When your system must work with HDP-based storage, there are things to remember that affect both the storage and the NAS server. For detailed information on using HDP with your particular storage, consult the HDP software documentation.

When using HDP pools with NAS servers, consider the following:

  • All current Hitachi Vantara storage supports HDP as a licensed option.
  • All NAS servers support HDP without requiring a server-side license.
  • The HDP software has no effect on protocol clients, such as NFS, and SMB.
  • Each DP-Vol draws space from multiple pool volumes, which helps to relieve the storage bottleneck by distributing I/O to more disks.
  • If you attempt to create or expand a file system and either there are not enough free chunks on the span or there is not enough free disk space on the DP pool, the server will make space by recycling one or more deleted file systems, if the span contains any.

    NoteWhen you recycle or delete a file system, the amount of free space shown in a storage configurator such as Hitachi Ops Center Administrator or Hitachi Storage Navigator does not reflect the new space until after you have run the span-unmap-vacated-chunks command. Do not run this command unnecessarily because performance may be reduced.
  • Recycling a file system causes the chunks that stored the file system data to be moved into the vacated-chunks list, which contains records of which freed chunks were used by which file system.
  • Creating or expanding a file system draws space from the vacated chunks list, if any is available, without using new space from the HDP pool. Any further space is pre-allocated at once.
  • Writing to a file system costs no space because that space was pre-allocated.
  • When creating or expanding a storage pool on HDP pools, you must use the DP-Vols from a single DP pool. This rule applies whether you are using the CLI or the NAS Manager. Later storage pool expansions can be done using storage from different DP pools.

Using HDP to expand a span

Using HDP to add space provides additional benefits.

These benefits include:

  • You can add disks in small increments, even just a single pool volume.
  • Data gets restriped.
  • Span gets faster and performance remains almost even.

Consider the following use case for using HDP to expand a span:

If you originally created a pool containing 10 TiB of real storage and eight DP-Vols of 2.5 TiB each, totalling 20 TiB, the pool is over-committed by a ratio of 2:1. As always, a storage pool (span on the CLI) resides on the DP-Vols. As time goes by, you make a series of expansions of 4 TiB each by adding new parity groups or pool volumes. The first expansion increases the amount of real storage in the pool to 14 TiB and the second expansion takes it to 18 TiB.

After each of these expansions, no further action is necessary.
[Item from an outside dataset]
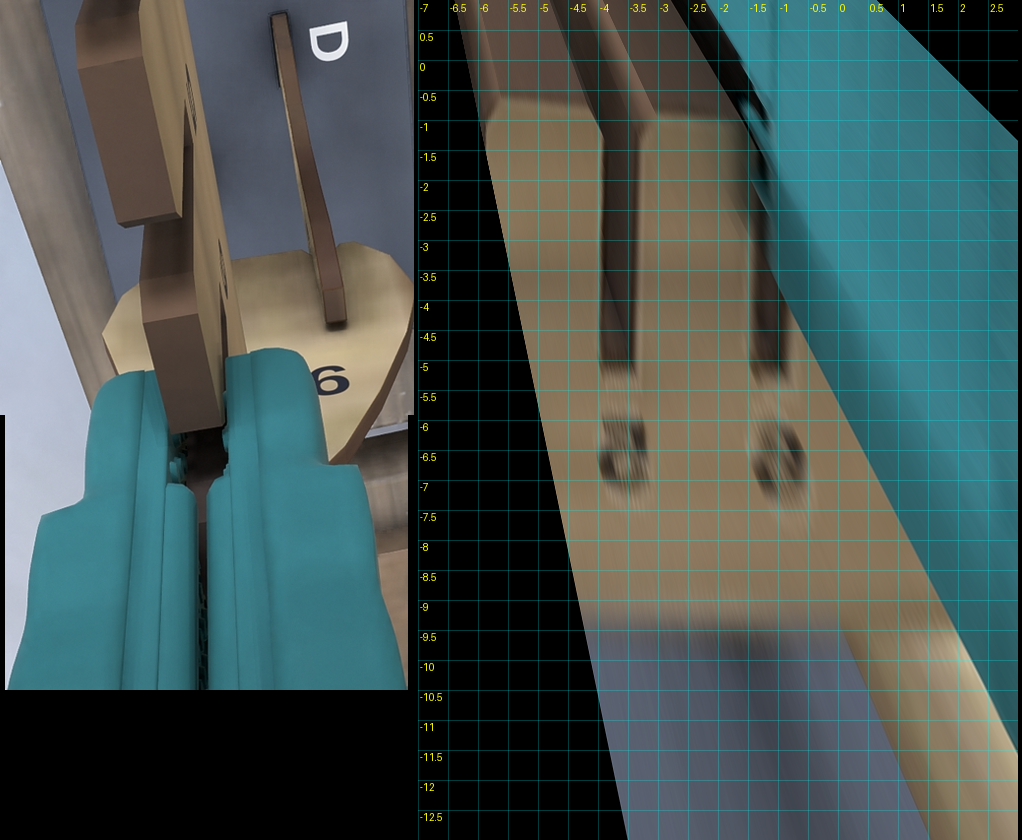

However, after a third 4 TiB expansion, the pool contains 22 TiB of real storage, but its DP-Vols total only 20 TiB. As a result, 2 TiB of the disk space that you have installed are inaccessible to the server.

More DP-Vols are needed, but any expansion should always add at least as many DP-Vols as were provided when the span was created. You must therefore create a further eight DP-Vols, preferably of the same 2.5 TiB as the original ones, and add them to the storage pool by using the span-expand command or NAS Manager equivalent. This addition brings the total DP-Vol capacity to 40 TiB. No further DP-Vols will be necessary unless the real disk space in the pool is expanded beyond 40 TiB.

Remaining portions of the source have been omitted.